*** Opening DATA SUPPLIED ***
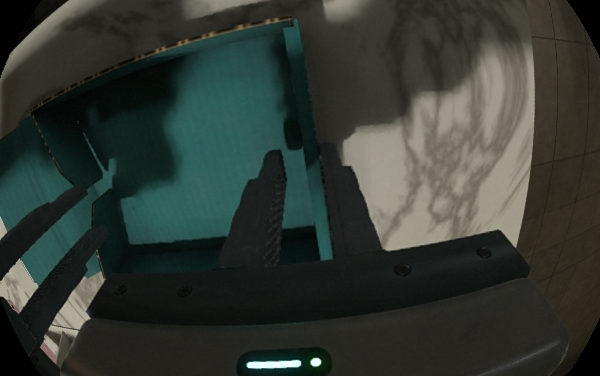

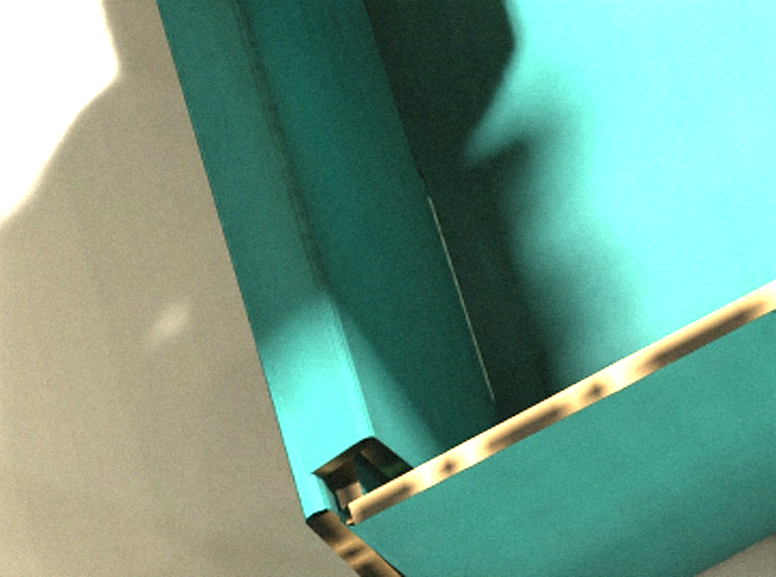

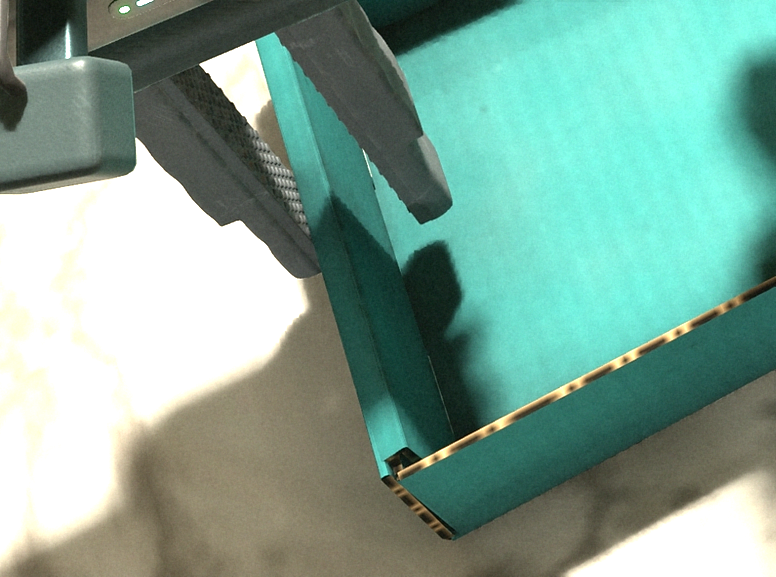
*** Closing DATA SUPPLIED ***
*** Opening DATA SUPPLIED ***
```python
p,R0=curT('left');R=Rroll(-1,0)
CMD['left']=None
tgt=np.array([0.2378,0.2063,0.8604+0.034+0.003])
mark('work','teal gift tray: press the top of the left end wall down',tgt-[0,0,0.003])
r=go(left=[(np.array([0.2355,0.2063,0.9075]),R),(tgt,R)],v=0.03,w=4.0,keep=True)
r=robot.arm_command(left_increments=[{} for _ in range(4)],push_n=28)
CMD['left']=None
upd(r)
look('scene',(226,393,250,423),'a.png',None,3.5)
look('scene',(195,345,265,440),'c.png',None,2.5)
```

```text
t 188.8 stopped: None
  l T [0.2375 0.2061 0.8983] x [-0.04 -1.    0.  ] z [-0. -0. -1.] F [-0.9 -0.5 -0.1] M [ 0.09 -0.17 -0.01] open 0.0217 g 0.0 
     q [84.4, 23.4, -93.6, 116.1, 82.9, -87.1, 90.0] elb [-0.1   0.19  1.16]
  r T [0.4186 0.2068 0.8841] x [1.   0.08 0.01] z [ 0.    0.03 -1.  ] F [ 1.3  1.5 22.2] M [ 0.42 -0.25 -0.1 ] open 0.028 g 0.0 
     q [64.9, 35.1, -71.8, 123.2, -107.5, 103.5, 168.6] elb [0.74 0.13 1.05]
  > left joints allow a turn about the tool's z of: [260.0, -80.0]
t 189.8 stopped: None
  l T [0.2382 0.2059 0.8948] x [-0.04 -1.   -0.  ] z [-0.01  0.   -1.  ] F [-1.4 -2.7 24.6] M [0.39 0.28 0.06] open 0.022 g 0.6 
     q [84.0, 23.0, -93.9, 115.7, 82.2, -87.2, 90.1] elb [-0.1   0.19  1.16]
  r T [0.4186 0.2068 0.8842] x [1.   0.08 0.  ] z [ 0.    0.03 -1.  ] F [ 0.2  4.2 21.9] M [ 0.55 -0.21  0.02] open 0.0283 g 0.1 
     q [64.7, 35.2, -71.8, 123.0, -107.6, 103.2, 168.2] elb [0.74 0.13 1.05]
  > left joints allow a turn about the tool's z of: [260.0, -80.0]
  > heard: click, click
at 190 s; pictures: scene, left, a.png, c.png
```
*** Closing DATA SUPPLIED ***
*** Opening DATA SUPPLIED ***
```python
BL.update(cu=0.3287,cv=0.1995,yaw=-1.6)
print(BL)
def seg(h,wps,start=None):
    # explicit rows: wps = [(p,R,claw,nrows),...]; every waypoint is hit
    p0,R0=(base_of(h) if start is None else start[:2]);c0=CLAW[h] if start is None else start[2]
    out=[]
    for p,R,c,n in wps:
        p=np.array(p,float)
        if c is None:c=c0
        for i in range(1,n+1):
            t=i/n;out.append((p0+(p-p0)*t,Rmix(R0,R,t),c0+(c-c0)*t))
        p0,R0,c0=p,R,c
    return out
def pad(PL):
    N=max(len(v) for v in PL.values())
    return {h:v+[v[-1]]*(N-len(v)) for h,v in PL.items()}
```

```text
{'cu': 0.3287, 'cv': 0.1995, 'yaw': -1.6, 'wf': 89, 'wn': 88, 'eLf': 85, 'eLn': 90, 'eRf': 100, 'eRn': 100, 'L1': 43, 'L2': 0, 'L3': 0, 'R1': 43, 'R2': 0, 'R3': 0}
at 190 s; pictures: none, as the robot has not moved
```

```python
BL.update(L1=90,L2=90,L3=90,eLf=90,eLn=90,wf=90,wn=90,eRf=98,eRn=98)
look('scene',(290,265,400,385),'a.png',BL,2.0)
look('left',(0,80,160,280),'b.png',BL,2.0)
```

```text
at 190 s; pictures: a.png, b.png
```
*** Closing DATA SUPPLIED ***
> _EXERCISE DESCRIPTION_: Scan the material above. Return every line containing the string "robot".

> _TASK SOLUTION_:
r=robot.arm_command(left_increments=[{} for _ in range(4)],push_n=28)
at 190 s; pictures: none, as the robot has not moved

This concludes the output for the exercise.